Die Chromatographie ist die Trennmethode mit dem breitesten Anwendungsspektrum. Es gibt sie in vielen Varianten, die durch die Art der Säulenpackung und die Wechselwirkungen zwischen Probe und Bestandteil bestimmt werden. In der Gelpermeationschromatographie werden große Moleküle nach ihrer Größe getrennt. Bei der Ionenaustauschchromatographie werden geladene Bestandteile (Ionen) getrennt. In der Gaschromatographie macht man sich die unterschiedliche Flüchtigkeit der Probenmoleküle zunutze.

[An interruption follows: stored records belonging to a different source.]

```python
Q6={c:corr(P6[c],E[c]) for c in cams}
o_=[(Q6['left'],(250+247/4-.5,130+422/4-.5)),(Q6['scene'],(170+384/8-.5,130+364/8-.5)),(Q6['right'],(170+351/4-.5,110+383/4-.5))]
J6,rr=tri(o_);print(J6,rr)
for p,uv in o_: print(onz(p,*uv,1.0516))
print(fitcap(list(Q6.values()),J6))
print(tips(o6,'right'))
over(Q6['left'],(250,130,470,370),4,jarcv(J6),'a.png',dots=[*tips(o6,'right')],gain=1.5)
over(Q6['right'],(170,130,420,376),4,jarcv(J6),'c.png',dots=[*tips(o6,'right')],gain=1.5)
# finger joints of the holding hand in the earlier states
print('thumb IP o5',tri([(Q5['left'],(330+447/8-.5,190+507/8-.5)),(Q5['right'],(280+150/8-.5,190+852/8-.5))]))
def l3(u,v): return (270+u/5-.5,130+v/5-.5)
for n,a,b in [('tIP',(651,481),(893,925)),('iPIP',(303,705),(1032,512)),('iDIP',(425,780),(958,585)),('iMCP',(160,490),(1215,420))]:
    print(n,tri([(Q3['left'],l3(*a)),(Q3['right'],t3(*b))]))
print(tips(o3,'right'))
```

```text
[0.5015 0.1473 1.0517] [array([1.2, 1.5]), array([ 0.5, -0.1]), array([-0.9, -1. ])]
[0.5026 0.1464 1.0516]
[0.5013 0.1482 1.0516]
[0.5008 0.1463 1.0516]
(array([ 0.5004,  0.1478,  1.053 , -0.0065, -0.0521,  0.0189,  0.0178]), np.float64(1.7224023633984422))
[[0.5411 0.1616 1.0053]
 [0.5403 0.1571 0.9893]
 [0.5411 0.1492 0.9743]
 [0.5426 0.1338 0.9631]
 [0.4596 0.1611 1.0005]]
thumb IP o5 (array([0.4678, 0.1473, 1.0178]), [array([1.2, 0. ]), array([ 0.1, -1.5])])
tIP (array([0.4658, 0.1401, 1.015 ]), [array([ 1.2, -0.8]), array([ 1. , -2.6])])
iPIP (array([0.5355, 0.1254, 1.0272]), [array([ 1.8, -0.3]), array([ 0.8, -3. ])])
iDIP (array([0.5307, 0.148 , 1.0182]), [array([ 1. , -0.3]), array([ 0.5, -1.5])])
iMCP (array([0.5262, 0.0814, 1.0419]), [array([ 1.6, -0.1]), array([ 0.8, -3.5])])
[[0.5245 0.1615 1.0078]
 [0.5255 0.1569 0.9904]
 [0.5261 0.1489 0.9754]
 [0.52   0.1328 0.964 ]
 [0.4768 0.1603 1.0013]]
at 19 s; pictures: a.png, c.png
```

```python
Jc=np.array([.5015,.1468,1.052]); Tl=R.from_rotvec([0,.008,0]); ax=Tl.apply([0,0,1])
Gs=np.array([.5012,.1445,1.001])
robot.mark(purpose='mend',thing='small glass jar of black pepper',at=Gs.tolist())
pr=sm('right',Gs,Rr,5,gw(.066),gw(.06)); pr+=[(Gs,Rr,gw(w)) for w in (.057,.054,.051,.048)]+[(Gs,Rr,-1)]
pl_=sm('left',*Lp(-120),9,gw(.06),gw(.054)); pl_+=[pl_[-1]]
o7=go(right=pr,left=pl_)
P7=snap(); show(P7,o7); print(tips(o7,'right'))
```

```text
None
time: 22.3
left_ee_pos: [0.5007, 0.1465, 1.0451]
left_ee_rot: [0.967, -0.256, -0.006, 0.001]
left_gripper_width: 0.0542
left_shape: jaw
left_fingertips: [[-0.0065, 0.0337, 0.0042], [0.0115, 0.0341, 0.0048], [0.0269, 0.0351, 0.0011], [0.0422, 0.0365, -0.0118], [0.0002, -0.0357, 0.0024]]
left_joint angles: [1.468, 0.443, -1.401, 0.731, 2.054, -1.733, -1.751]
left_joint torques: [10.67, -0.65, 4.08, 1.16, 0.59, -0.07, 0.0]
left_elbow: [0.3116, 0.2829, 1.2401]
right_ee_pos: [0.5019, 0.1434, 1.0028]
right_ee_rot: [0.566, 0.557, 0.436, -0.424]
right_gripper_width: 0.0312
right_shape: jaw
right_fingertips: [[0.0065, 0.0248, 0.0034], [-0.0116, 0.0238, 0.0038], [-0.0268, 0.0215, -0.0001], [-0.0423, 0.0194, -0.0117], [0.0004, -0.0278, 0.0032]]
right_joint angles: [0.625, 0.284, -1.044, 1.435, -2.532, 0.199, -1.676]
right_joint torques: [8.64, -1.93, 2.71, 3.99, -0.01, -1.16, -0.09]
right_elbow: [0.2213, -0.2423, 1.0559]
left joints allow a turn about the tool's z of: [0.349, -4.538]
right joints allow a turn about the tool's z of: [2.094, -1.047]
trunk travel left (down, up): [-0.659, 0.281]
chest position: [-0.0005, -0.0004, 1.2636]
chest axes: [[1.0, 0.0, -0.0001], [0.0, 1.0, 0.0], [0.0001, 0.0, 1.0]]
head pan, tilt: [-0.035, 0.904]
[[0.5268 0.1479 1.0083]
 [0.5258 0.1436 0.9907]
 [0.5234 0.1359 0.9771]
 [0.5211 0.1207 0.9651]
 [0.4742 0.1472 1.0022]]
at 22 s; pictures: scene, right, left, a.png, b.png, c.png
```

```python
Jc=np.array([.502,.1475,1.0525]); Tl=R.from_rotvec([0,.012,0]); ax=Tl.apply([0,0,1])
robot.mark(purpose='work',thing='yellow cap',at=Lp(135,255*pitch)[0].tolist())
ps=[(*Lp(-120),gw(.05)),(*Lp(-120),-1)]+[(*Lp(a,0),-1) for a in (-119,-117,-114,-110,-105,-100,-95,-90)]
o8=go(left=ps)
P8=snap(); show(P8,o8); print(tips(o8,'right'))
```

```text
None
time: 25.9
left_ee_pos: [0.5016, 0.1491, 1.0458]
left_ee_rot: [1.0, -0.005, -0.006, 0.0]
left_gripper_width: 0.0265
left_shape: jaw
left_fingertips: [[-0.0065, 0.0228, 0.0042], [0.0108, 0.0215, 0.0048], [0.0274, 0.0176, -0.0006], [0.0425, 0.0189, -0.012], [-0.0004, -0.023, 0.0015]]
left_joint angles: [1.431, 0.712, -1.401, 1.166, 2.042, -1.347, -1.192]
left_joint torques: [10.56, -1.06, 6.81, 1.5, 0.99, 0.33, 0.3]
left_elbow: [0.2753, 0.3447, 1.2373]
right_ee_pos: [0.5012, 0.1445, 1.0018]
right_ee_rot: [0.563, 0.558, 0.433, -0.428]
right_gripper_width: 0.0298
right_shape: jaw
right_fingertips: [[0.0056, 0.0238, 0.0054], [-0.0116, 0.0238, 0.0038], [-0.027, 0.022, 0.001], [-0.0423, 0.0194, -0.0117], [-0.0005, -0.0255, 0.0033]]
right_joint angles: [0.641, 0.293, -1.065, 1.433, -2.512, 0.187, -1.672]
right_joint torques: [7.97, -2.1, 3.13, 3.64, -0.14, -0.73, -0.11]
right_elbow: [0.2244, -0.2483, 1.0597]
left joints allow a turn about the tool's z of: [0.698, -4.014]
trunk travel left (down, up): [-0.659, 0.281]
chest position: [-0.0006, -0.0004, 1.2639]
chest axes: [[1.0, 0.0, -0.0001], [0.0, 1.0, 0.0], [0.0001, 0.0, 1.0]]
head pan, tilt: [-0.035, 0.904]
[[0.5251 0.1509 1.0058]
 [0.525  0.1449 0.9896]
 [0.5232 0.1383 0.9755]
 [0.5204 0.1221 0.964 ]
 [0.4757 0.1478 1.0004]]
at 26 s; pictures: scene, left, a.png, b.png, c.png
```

Mit Hilfe der Verteilungschromatographie trennt man kleine, neutrale Moleküle einer Lösung.
Eine Trennung wird durchgeführt, um einen reinen oder teilweise gereinigten Bestandteil analysieren zu können und/oder störende Bestandteile zu entfernen. In der Regel muss man keine Trennung durchführen, wenn die Methode hochspezifisch oder selektiv und nur auf den gewünschten Bestandteil gerichtet ist. Die Messung des pH-Wertes, also der Wasserstoffionenkonzentration im Blut, mittels einer Glaselektrode erfordert beispielsweise keinen Trennschritt.
Weitere vorbereitende Schritte sowohl für qualitative als auch quantitative Analysen sind die Standardisierung und die Kalibrierung (Eichung). Die Response (Ansprechen) sowie die Empfindlichkeit der mechanischen und elektronischen Geräte gegenüber dem gesuchten Bestandteil muss kalibriert und standardisiert werden. Man verwendet dazu den reinen Bestandteil oder eine Eichprobe. Der Gehalt an gesuchtem Bestandteil in derartigen Proben ist bekannt. Standardisierung bedeutet, man führt die Analyse immer unter den gleichen Bedingungen durch (z. B. gleiche Temperatur, das gleiche Messgerät). Dies ist wichtig für Messreihen und für die Reproduzierbarkeit (Wiederholbarkeit).